Several interesting entries in Le Monde Science & Médecine of this week (24 Jan 2018):
- This incredible report in the Journal of Ethnobiology of fire-spreading raptors, Black Kite, Whistling Kite, and Brown Falcon, who carry burning material to start fires further away and thus expose rodents and insects. This behaviour was already reported in some Aboriginal myths, as now backed up by independent observations.
- A report by Etienne Ghys of the opening of a new CNRS unit in mathematics in… London! The Abraham de Moivre Laboratory is one of the 36 mixed units located outside France to facilitate exchanges and collaborations. In the current case, in collaboration with Imperial. And as a mild antidote to Brexit and its consequences on exchanges between the UK and the EU. (When discussing Martin Hairer’s conference, Etienne forgot to mention his previous affiliation with Warwick.)
- A good-will-bad-stats article on the impact of increasing the number of urban bicycle trips to reduce the number of deaths. With the estimation that if 25% of the daily trips over 167 European (and British!) cities were done by bike, 10,000 deaths per year could be avoided! I have not read the original study, but I wonder at the true impact of this increase. If 25% of the commutes are made by bike, the remaining 75% are not and hence use polluting means of transportation. This means more citizens travelling by bike are exposed to the exhausts and fumes of cars, buses, trucks, &tc. Which should see an increase in respiratory diseases, including deaths, rather than a decrease. Unless this measure is associated with banning all exhaust emissions from cities, which does not sound a very likely outcome, even in Paris.
- An incoming happening at Cité internationale des Arts in Paris, on Feb 2-3, entitled “we are not the number we believe we are” (in French), based on the universe(s) of Ursula Le Guin who most sadly passed away the day the journal came out.

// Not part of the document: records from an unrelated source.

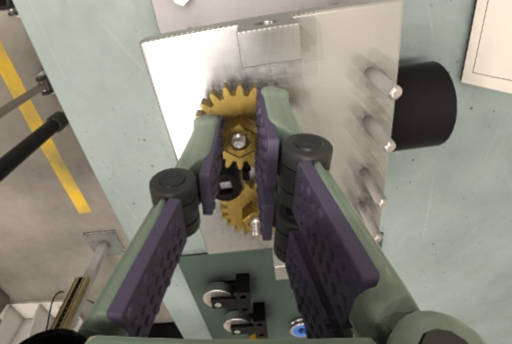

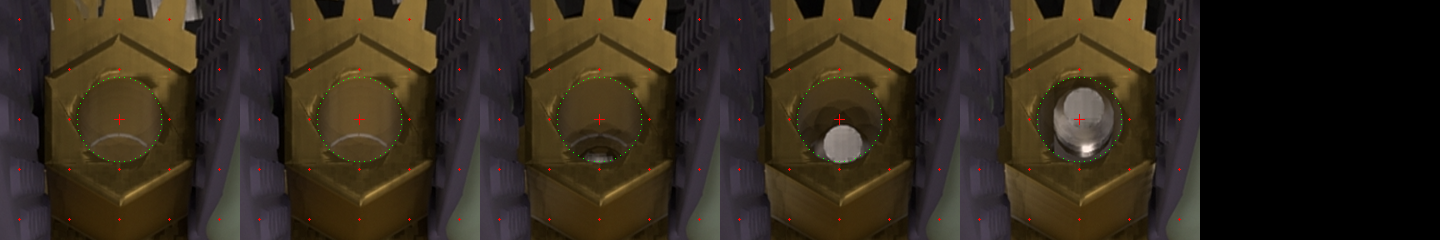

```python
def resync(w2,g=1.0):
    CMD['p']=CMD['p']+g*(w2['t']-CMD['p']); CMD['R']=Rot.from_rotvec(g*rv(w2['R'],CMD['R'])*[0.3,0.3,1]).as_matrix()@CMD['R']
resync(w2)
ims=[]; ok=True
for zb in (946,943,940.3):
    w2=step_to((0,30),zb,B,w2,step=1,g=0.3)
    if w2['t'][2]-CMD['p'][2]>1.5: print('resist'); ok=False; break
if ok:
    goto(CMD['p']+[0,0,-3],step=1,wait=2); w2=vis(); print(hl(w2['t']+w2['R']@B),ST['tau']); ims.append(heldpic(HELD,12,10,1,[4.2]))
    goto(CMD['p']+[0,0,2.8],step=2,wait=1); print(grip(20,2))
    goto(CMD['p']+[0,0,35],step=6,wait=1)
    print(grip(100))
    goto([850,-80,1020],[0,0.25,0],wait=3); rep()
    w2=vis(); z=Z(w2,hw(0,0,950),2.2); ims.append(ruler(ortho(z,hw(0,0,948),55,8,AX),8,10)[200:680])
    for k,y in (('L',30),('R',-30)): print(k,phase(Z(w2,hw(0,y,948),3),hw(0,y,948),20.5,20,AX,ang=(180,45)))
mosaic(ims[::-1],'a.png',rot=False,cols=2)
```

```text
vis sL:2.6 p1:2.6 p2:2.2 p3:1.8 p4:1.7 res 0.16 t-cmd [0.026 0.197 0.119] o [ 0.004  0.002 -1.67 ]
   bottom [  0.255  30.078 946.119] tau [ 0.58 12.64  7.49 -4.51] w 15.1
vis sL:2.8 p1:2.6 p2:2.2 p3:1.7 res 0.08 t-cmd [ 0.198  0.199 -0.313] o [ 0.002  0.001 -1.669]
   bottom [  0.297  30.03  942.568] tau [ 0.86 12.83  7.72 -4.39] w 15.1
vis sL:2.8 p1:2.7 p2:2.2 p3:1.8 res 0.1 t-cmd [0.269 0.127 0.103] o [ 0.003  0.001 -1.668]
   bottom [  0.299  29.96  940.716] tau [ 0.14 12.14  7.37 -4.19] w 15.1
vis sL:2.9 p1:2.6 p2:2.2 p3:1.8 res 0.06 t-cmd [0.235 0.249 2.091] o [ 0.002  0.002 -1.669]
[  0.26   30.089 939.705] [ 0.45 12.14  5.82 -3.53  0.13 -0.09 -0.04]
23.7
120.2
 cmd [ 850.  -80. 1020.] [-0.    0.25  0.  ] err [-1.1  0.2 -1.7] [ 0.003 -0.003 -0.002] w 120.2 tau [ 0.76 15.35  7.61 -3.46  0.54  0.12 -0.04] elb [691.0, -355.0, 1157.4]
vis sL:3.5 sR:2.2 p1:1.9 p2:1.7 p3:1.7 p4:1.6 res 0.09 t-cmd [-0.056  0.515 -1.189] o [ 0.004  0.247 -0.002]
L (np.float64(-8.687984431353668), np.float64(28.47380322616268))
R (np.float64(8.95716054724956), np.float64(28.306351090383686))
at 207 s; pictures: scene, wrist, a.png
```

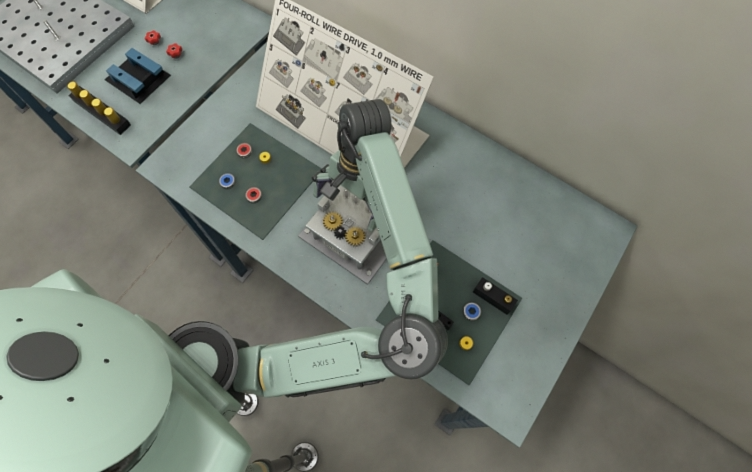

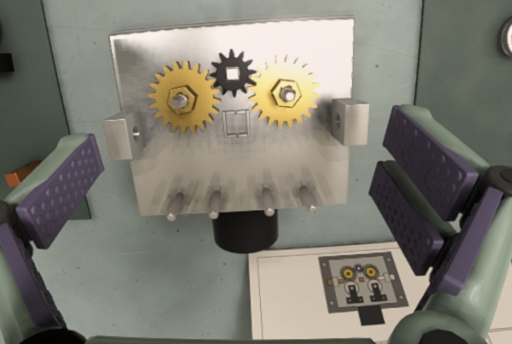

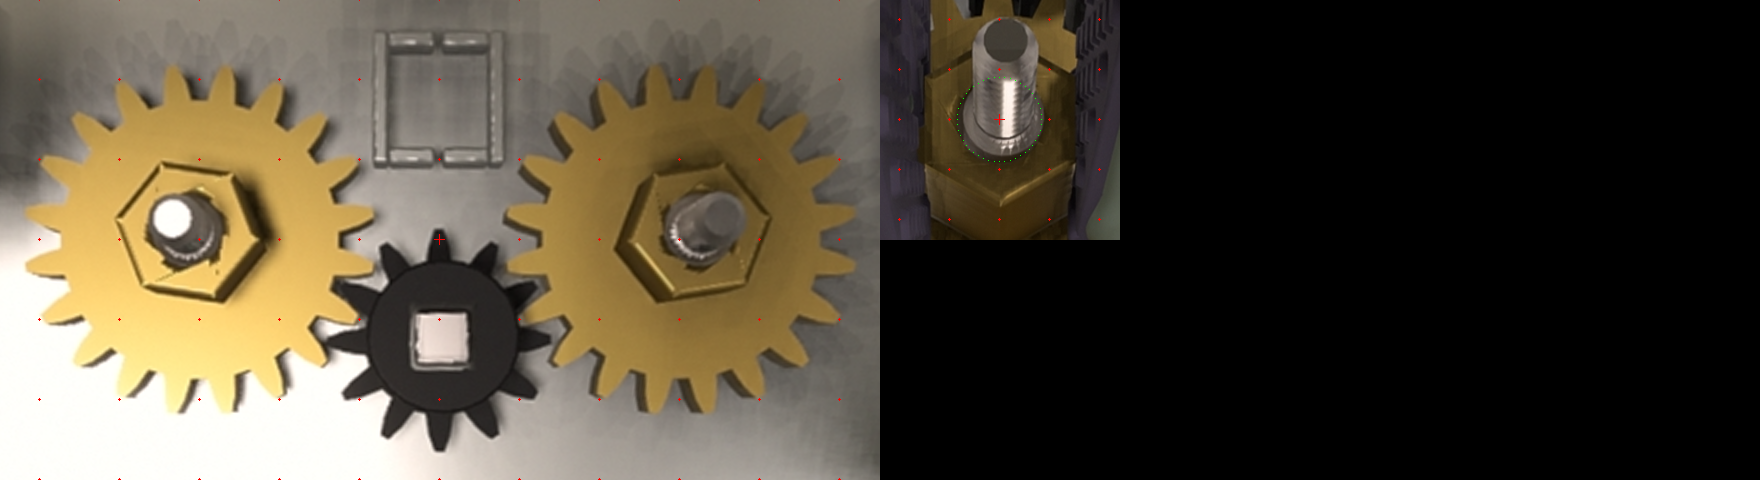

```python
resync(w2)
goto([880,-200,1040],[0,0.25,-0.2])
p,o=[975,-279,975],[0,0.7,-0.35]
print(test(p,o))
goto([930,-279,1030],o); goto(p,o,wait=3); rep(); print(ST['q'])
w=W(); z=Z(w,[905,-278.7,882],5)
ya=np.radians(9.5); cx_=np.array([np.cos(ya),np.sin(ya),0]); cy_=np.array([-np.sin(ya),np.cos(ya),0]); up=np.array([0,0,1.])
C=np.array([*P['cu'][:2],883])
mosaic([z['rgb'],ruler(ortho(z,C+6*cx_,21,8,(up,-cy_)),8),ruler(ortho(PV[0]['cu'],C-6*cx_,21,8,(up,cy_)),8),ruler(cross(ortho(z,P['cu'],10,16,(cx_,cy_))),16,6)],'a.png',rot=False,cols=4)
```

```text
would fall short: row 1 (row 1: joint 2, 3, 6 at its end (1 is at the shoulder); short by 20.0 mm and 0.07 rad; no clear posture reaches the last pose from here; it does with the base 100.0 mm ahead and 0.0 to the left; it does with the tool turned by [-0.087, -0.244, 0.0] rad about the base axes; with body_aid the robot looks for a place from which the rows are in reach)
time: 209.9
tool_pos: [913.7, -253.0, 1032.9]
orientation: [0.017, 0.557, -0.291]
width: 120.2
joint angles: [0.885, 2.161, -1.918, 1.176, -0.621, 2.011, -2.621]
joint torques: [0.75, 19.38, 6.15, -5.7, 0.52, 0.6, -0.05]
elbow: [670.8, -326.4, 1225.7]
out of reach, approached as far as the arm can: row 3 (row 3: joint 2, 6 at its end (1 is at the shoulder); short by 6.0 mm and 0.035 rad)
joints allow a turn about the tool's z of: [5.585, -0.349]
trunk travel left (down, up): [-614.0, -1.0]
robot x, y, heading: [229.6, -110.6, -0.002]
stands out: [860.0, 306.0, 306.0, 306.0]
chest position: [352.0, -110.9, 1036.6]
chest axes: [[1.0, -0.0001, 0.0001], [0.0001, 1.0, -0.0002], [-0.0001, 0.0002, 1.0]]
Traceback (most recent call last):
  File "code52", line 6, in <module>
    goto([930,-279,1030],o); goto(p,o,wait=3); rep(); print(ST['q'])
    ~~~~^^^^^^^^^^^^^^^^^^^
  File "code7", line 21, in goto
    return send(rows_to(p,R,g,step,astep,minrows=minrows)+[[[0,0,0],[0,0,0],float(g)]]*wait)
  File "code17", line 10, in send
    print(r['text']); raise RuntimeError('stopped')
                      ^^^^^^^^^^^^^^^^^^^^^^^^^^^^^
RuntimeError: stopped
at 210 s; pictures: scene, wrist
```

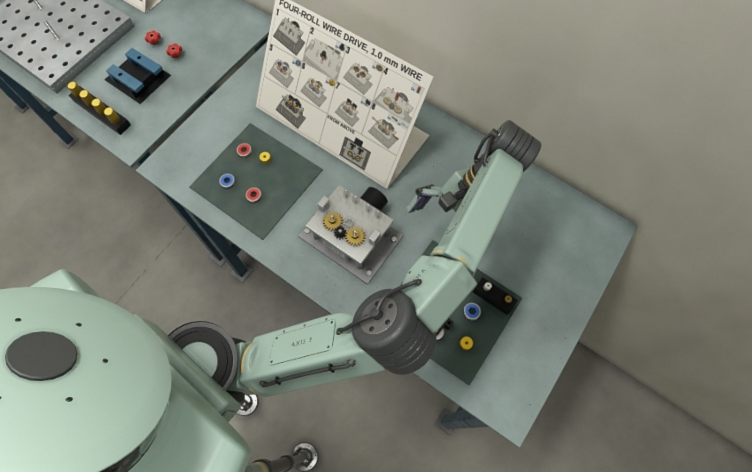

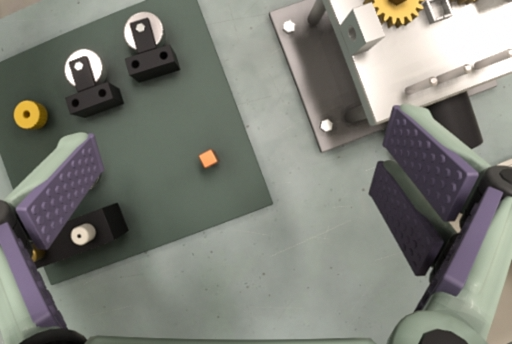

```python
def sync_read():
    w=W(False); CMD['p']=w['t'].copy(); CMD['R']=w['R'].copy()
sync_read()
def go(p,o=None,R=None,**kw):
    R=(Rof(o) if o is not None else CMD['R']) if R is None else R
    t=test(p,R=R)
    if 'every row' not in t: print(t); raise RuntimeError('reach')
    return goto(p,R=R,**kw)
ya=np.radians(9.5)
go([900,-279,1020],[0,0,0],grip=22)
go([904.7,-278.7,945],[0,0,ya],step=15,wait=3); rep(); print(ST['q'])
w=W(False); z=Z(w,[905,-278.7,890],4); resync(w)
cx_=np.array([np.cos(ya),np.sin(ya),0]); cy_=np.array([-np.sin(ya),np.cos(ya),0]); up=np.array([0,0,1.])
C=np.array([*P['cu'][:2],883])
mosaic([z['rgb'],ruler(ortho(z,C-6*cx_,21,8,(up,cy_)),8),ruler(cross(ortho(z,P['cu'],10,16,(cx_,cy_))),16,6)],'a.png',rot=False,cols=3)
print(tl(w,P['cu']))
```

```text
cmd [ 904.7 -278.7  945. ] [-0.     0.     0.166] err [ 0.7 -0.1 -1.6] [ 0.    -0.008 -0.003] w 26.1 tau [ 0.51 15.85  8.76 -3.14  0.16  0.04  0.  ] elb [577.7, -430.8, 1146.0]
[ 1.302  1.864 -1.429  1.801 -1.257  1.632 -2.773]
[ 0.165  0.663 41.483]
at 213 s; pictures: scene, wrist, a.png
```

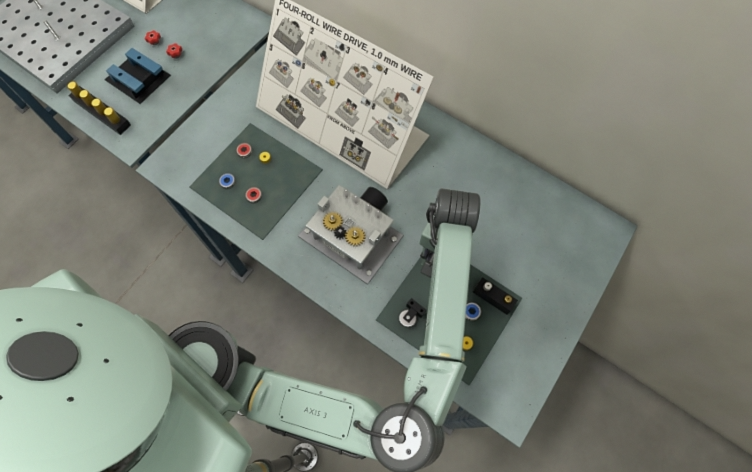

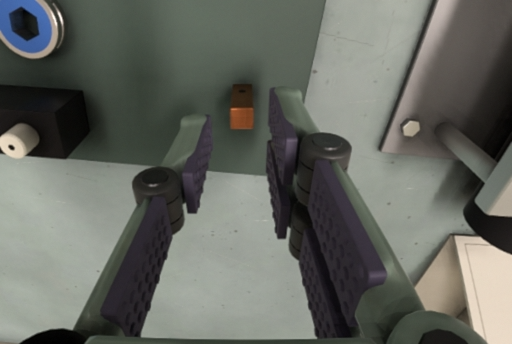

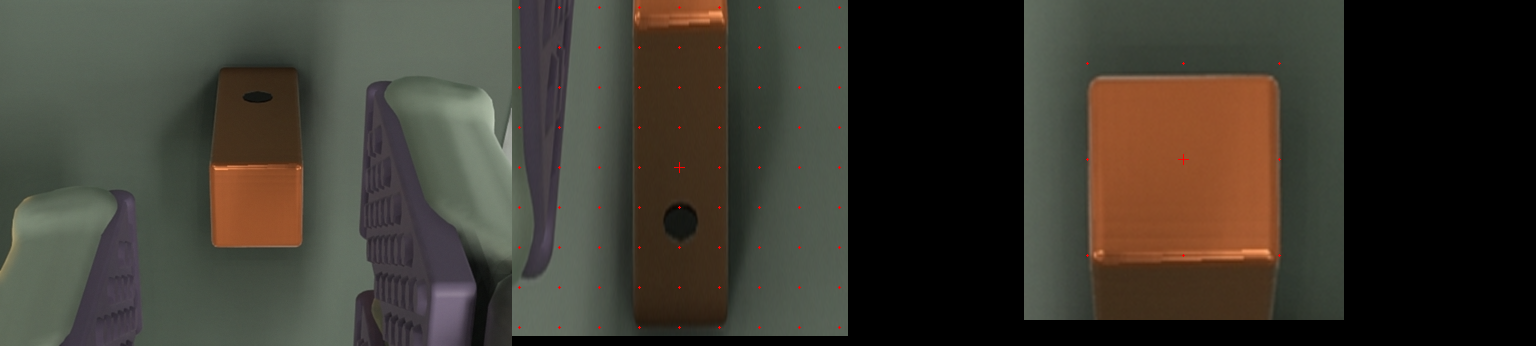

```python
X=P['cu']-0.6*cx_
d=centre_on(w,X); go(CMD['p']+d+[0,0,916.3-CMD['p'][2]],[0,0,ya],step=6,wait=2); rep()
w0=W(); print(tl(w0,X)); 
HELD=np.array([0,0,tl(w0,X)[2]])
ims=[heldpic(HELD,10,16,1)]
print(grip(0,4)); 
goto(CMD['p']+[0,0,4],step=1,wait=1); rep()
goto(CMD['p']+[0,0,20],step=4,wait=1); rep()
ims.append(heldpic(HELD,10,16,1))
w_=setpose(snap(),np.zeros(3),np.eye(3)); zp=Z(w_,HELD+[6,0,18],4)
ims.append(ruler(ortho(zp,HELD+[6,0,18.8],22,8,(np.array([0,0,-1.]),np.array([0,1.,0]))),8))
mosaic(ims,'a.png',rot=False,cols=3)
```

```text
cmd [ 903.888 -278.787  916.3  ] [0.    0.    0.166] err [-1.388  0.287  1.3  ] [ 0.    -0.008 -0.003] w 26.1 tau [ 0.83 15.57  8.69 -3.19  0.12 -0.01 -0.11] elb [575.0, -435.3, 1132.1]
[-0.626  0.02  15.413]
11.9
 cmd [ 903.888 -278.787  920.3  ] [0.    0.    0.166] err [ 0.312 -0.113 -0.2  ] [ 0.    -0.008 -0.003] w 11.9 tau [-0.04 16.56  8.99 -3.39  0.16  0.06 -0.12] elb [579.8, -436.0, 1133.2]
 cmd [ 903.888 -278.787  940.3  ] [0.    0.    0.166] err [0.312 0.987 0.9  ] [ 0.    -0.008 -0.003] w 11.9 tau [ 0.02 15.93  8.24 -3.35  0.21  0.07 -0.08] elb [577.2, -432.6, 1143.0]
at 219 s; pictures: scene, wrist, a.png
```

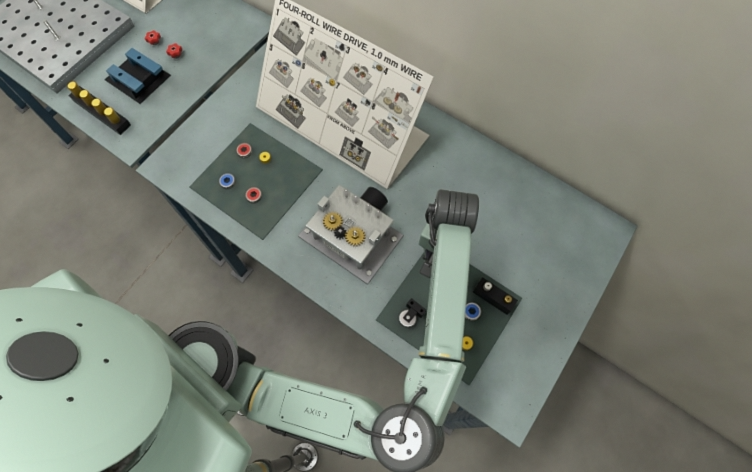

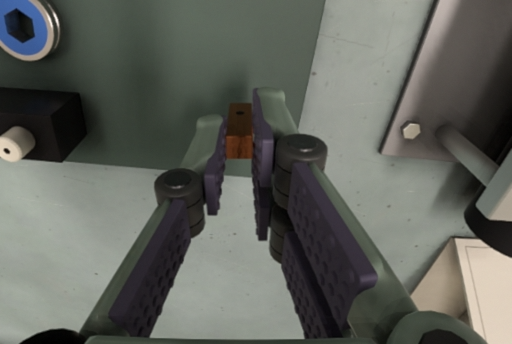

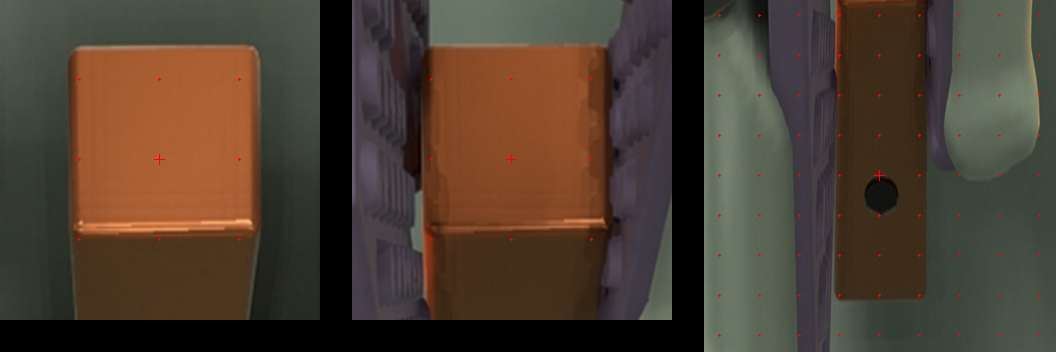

- A diffusion of urban riots in the suburbs of Paris in 2005 that closely follows epidemiological models of flu epidemics, using “a single sociological variable characterizing neighbourhood deprivation”. (Estimation of the SIR model is apparently done by maximum likelihood and model comparison by AIC, given the ODE nature of the models, ABC would have been quite appropriate for a Bayesian modelling!)